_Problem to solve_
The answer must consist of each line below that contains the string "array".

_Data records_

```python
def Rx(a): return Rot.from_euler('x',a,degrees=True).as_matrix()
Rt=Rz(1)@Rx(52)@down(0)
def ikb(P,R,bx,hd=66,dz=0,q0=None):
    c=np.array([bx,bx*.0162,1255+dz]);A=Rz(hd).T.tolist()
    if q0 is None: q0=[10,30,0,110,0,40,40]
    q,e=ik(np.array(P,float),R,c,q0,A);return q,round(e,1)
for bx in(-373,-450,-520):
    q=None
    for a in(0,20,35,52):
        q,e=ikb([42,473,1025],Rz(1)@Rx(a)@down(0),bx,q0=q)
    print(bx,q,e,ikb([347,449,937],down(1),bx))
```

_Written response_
    c=np.array([bx,bx*.0162,1255+dz]);A=Rz(hd).T.tolist()
    q,e=ik(np.array(P,float),R,c,q0,A);return q,round(e,1)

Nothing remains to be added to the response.